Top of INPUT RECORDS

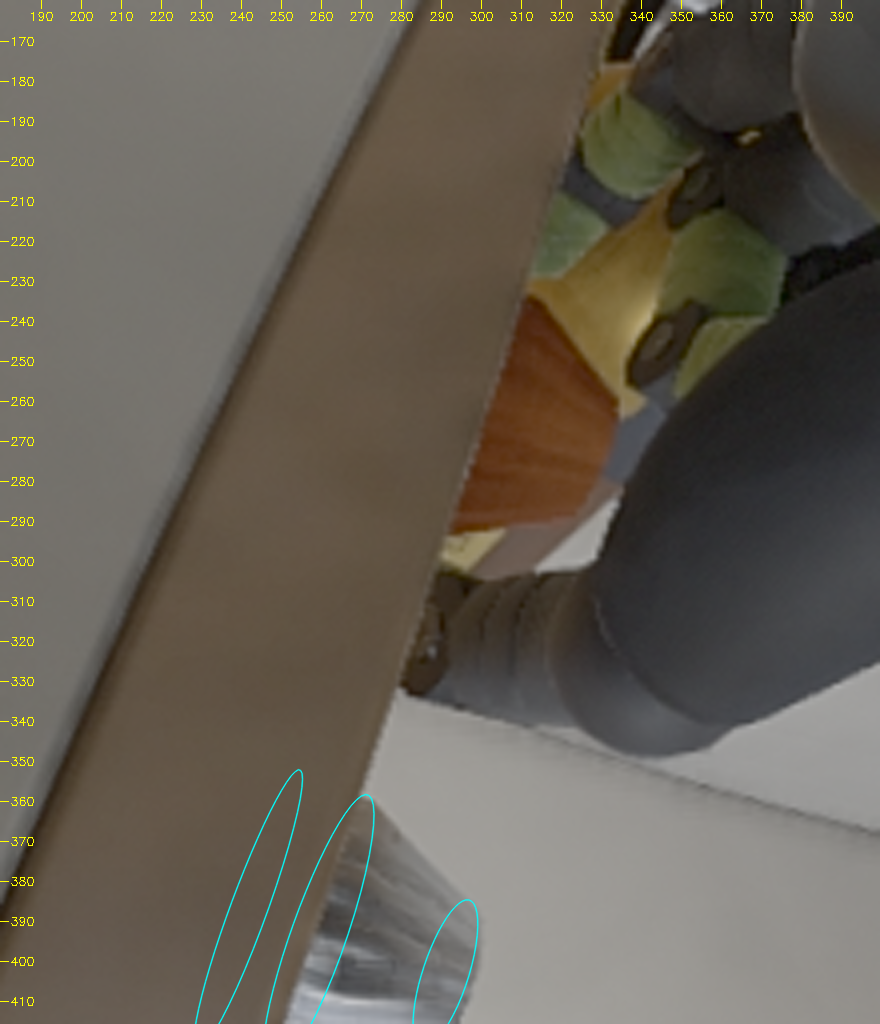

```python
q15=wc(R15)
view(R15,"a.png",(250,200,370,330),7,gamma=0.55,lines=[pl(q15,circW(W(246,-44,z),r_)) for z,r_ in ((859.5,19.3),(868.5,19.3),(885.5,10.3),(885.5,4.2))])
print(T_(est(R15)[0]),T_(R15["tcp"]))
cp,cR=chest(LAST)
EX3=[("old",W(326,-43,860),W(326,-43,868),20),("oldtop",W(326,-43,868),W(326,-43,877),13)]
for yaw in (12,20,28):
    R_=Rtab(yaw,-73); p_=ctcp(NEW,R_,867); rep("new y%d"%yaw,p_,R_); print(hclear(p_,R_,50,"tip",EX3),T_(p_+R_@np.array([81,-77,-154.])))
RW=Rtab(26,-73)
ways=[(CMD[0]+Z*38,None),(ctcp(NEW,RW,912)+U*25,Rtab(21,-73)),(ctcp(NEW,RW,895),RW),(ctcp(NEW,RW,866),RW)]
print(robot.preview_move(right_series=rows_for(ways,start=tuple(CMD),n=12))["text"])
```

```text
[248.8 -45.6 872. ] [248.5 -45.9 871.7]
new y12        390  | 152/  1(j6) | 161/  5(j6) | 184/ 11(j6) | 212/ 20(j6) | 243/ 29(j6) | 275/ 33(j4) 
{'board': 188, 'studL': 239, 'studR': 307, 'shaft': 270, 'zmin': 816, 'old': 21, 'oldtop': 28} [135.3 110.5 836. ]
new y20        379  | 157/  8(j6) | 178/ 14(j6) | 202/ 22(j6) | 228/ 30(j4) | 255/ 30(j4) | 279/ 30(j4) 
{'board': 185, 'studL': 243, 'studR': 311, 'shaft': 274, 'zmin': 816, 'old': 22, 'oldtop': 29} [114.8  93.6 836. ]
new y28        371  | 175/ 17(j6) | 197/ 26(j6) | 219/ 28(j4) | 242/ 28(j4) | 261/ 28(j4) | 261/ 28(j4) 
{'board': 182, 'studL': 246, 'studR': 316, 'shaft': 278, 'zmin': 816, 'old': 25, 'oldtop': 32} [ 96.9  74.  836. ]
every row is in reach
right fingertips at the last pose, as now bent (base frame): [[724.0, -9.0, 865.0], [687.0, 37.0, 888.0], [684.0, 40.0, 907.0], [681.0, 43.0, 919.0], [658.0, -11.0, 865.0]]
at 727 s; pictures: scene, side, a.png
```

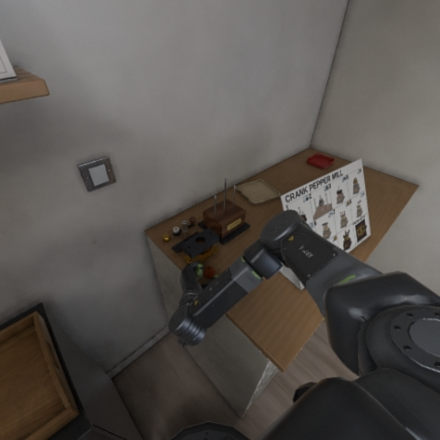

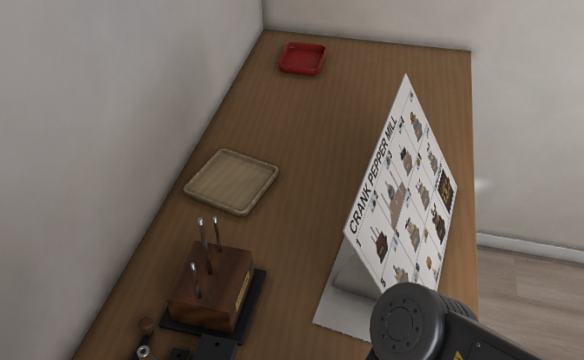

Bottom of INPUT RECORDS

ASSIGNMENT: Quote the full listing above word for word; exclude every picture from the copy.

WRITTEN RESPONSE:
```python
q15=wc(R15)
view(R15,"a.png",(250,200,370,330),7,gamma=0.55,lines=[pl(q15,circW(W(246,-44,z),r_)) for z,r_ in ((859.5,19.3),(868.5,19.3),(885.5,10.3),(885.5,4.2))])
print(T_(est(R15)[0]),T_(R15["tcp"]))
cp,cR=chest(LAST)
EX3=[("old",W(326,-43,860),W(326,-43,868),20),("oldtop",W(326,-43,868),W(326,-43,877),13)]
for yaw in (12,20,28):
    R_=Rtab(yaw,-73); p_=ctcp(NEW,R_,867); rep("new y%d"%yaw,p_,R_); print(hclear(p_,R_,50,"tip",EX3),T_(p_+R_@np.array([81,-77,-154.])))
RW=Rtab(26,-73)
ways=[(CMD[0]+Z*38,None),(ctcp(NEW,RW,912)+U*25,Rtab(21,-73)),(ctcp(NEW,RW,895),RW),(ctcp(NEW,RW,866),RW)]
print(robot.preview_move(right_series=rows_for(ways,start=tuple(CMD),n=12))["text"])
```

```text
[248.8 -45.6 872. ] [248.5 -45.9 871.7]
new y12        390  | 152/  1(j6) | 161/  5(j6) | 184/ 11(j6) | 212/ 20(j6) | 243/ 29(j6) | 275/ 33(j4) 
{'board': 188, 'studL': 239, 'studR': 307, 'shaft': 270, 'zmin': 816, 'old': 21, 'oldtop': 28} [135.3 110.5 836. ]
new y20        379  | 157/  8(j6) | 178/ 14(j6) | 202/ 22(j6) | 228/ 30(j4) | 255/ 30(j4) | 279/ 30(j4) 
{'board': 185, 'studL': 243, 'studR': 311, 'shaft': 274, 'zmin': 816, 'old': 22, 'oldtop': 29} [114.8  93.6 836. ]
new y28        371  | 175/ 17(j6) | 197/ 26(j6) | 219/ 28(j4) | 242/ 28(j4) | 261/ 28(j4) | 261/ 28(j4) 
{'board': 182, 'studL': 246, 'studR': 316, 'shaft': 278, 'zmin': 816, 'old': 25, 'oldtop': 32} [ 96.9  74.  836. ]
every row is in reach
right fingertips at the last pose, as now bent (base frame): [[724.0, -9.0, 865.0], [687.0, 37.0, 888.0], [684.0, 40.0, 907.0], [681.0, 43.0, 919.0], [658.0, -11.0, 865.0]]
at 727 s; pictures: scene, side, a.png
```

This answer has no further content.